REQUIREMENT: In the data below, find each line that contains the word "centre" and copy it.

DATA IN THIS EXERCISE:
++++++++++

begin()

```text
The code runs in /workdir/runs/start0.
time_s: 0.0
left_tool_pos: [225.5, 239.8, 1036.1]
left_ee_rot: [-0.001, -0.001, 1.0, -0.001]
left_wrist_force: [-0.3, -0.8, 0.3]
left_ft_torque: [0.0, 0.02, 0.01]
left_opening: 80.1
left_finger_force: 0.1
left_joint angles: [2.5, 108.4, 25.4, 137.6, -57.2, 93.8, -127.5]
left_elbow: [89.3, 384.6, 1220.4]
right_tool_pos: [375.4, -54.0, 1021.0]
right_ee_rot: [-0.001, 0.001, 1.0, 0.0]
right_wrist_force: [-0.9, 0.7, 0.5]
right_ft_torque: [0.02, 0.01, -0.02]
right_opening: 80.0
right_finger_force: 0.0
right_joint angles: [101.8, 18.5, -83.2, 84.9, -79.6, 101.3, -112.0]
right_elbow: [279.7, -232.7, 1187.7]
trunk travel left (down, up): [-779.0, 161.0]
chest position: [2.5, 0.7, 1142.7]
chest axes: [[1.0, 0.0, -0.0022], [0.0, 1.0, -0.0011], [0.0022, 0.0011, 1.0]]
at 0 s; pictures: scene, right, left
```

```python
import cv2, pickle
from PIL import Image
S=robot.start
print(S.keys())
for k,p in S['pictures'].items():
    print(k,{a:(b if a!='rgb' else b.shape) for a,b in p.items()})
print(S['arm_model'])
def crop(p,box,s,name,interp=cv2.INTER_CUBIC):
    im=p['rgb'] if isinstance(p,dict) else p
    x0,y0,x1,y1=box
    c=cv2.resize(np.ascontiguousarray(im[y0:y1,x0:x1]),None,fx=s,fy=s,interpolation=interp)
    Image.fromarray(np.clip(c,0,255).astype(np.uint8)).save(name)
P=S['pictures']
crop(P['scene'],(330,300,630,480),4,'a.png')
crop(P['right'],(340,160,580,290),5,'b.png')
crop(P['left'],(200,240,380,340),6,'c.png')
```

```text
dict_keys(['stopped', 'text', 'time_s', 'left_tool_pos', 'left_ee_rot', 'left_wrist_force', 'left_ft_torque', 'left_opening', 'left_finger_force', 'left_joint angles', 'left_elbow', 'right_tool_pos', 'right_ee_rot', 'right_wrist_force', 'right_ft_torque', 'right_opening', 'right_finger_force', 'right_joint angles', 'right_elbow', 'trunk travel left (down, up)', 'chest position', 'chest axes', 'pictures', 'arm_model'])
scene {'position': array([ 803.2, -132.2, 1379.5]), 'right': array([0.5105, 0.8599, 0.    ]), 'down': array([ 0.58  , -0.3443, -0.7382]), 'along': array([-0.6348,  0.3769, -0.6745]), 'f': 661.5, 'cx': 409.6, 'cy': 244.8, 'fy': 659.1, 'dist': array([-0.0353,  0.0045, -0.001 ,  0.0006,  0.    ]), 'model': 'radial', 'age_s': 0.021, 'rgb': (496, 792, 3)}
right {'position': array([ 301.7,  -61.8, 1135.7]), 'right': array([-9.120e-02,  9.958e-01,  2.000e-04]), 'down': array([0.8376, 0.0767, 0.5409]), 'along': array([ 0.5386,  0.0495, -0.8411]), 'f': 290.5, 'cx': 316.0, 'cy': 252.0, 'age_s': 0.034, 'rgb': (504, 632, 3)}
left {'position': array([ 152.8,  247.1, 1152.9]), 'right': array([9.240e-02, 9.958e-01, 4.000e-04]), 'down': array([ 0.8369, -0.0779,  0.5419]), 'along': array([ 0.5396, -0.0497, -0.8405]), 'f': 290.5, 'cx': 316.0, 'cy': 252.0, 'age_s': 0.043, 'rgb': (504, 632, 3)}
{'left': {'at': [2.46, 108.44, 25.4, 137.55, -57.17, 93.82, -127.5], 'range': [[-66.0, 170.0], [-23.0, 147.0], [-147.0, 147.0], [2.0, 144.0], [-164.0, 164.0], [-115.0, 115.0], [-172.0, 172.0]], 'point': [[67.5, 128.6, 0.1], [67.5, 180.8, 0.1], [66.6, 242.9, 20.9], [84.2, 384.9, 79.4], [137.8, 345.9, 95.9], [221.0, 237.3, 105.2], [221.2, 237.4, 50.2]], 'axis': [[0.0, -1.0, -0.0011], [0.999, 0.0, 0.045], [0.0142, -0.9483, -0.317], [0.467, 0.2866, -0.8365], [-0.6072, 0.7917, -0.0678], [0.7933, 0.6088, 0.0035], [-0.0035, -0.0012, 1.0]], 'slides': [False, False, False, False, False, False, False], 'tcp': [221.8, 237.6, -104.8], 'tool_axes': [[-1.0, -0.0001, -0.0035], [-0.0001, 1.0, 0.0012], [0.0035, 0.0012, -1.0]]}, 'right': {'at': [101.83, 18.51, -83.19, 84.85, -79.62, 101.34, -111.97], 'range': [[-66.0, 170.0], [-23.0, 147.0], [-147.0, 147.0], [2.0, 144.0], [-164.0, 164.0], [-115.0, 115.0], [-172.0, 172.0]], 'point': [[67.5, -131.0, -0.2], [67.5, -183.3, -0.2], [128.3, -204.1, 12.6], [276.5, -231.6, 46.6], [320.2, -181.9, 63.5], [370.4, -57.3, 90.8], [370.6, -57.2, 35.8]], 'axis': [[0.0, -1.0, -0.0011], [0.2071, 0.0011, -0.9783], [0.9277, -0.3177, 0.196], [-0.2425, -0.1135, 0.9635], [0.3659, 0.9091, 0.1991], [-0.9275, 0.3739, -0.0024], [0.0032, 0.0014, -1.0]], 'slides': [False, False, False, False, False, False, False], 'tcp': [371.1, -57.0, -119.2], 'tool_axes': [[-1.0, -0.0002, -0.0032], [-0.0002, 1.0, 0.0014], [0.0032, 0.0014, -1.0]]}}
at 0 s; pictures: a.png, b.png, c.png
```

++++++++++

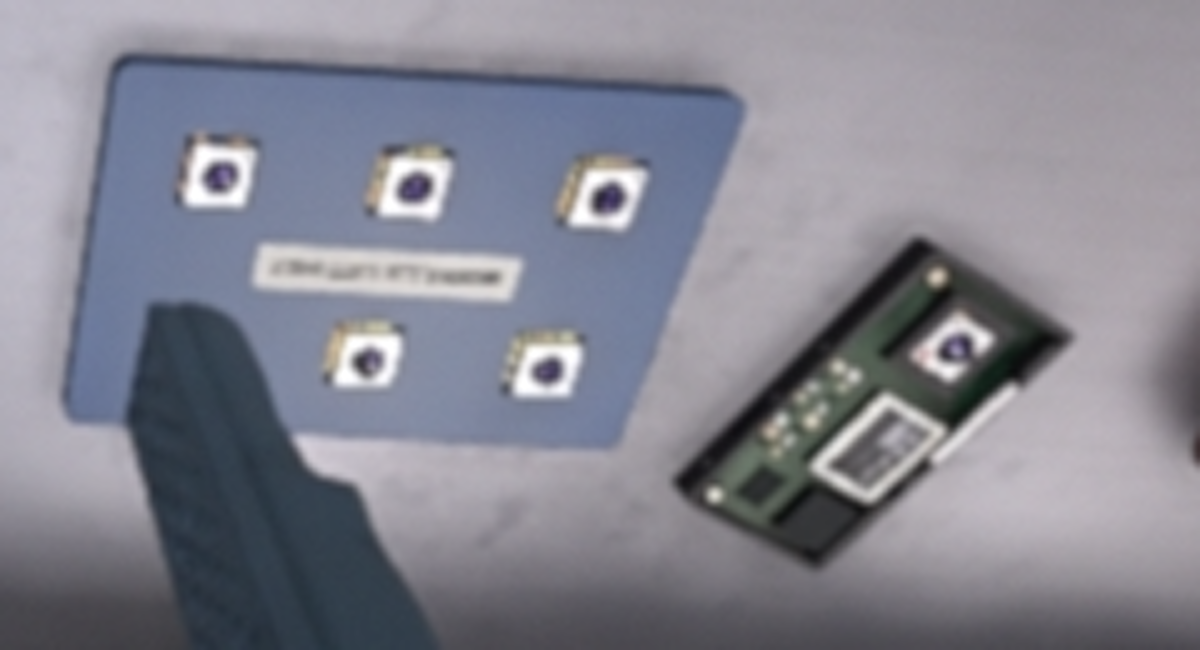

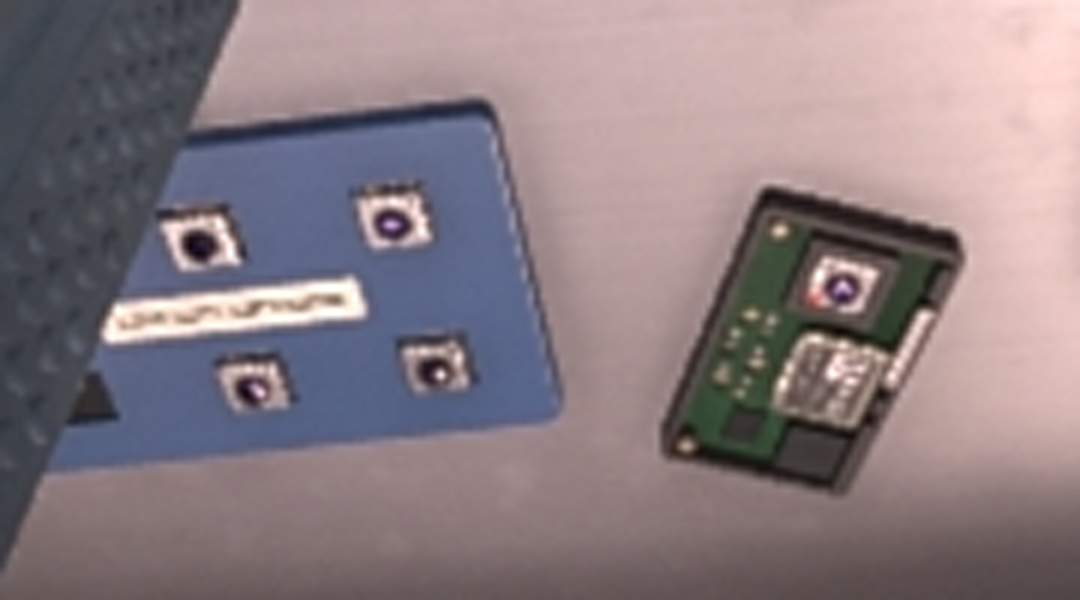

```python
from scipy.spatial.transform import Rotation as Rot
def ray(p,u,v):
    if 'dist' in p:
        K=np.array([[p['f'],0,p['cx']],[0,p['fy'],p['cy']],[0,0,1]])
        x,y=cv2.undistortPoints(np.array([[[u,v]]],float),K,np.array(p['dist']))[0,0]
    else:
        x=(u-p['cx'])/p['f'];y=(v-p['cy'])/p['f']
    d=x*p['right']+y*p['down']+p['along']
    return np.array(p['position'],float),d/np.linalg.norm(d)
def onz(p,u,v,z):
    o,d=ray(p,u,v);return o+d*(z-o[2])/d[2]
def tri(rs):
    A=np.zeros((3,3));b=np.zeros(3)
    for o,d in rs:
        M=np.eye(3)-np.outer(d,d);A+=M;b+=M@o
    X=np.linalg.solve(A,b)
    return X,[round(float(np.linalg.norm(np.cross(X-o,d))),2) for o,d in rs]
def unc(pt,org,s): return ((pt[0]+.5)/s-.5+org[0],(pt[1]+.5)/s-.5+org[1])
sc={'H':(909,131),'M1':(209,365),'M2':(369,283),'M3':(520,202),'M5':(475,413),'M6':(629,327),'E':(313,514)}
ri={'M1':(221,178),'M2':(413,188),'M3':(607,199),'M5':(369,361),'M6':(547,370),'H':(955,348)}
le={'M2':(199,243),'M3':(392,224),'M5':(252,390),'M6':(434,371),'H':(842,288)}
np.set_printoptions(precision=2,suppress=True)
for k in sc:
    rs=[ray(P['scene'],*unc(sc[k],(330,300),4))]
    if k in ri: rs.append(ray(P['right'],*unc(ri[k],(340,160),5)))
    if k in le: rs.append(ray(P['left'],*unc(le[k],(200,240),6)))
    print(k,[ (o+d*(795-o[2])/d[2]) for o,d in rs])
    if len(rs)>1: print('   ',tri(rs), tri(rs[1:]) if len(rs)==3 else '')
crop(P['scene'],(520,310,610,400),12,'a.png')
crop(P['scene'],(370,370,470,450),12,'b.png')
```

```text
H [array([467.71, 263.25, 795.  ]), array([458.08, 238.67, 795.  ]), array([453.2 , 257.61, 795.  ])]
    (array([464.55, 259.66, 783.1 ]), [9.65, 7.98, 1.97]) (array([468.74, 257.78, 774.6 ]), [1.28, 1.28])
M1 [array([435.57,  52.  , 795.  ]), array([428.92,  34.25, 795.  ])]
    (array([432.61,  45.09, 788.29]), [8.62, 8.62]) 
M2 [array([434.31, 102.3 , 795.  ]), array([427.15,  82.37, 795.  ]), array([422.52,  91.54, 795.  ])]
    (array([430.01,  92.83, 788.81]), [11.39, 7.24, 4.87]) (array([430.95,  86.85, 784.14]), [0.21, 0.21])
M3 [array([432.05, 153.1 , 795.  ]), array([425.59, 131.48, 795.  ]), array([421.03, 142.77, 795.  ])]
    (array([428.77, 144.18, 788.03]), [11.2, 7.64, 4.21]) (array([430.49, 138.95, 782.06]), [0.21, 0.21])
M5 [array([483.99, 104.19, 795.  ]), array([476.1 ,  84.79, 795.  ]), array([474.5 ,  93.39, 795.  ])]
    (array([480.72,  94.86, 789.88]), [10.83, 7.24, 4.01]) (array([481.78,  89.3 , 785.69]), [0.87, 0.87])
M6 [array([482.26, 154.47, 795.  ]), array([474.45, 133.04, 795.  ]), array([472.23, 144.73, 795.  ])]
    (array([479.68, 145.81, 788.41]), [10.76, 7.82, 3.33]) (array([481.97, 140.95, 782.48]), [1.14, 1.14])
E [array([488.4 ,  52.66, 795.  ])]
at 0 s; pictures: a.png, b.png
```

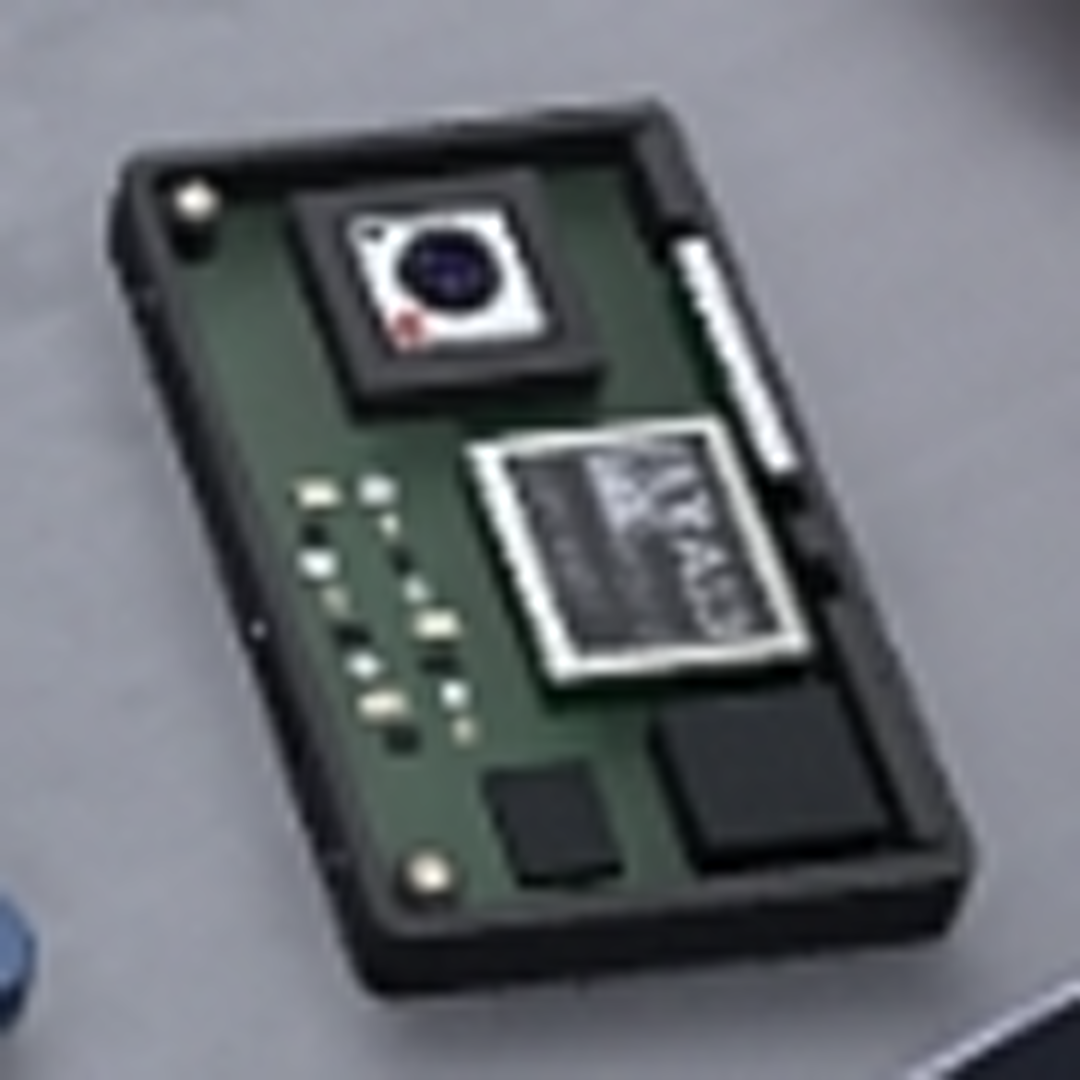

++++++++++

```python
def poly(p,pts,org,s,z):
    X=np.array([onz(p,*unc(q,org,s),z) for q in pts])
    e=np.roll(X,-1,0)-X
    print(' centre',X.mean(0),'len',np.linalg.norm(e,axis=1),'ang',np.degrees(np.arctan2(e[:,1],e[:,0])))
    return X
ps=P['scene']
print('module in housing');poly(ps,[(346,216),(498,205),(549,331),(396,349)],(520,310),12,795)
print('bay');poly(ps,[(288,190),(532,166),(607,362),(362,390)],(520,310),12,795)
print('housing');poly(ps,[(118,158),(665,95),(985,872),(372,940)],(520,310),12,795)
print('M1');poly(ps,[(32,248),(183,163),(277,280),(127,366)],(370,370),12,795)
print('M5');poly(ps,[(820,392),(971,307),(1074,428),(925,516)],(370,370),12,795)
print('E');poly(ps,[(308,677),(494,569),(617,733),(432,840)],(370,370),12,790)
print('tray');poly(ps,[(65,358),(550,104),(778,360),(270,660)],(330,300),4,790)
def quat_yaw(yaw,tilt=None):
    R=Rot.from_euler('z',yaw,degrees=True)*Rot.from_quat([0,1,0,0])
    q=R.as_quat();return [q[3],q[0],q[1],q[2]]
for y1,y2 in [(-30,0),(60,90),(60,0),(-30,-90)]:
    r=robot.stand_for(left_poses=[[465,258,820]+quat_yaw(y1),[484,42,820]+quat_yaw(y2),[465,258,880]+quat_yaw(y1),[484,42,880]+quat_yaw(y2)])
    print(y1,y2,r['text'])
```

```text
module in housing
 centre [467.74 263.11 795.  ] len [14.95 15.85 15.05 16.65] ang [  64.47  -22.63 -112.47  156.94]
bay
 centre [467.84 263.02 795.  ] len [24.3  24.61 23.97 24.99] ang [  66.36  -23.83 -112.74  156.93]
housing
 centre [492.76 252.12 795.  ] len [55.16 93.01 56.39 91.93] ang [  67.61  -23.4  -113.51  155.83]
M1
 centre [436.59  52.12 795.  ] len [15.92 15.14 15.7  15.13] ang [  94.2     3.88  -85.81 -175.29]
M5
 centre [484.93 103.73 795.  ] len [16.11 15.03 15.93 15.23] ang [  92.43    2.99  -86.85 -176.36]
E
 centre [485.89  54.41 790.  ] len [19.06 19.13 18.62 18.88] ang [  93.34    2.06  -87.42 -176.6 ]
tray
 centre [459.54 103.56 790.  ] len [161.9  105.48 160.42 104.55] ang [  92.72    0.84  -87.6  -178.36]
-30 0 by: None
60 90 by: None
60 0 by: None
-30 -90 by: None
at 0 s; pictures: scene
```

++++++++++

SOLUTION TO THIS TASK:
    print(' centre',X.mean(0),'len',np.linalg.norm(e,axis=1),'ang',np.degrees(np.arctan2(e[:,1],e[:,0])))
 centre [467.74 263.11 795.  ] len [14.95 15.85 15.05 16.65] ang [  64.47  -22.63 -112.47  156.94]
 centre [467.84 263.02 795.  ] len [24.3  24.61 23.97 24.99] ang [  66.36  -23.83 -112.74  156.93]
 centre [492.76 252.12 795.  ] len [55.16 93.01 56.39 91.93] ang [  67.61  -23.4  -113.51  155.83]
 centre [436.59  52.12 795.  ] len [15.92 15.14 15.7  15.13] ang [  94.2     3.88  -85.81 -175.29]
 centre [484.93 103.73 795.  ] len [16.11 15.03 15.93 15.23] ang [  92.43    2.99  -86.85 -176.36]
 centre [485.89  54.41 790.  ] len [19.06 19.13 18.62 18.88] ang [  93.34    2.06  -87.42 -176.6 ]
 centre [459.54 103.56 790.  ] len [161.9  105.48 160.42 104.55] ang [  92.72    0.84  -87.6  -178.36]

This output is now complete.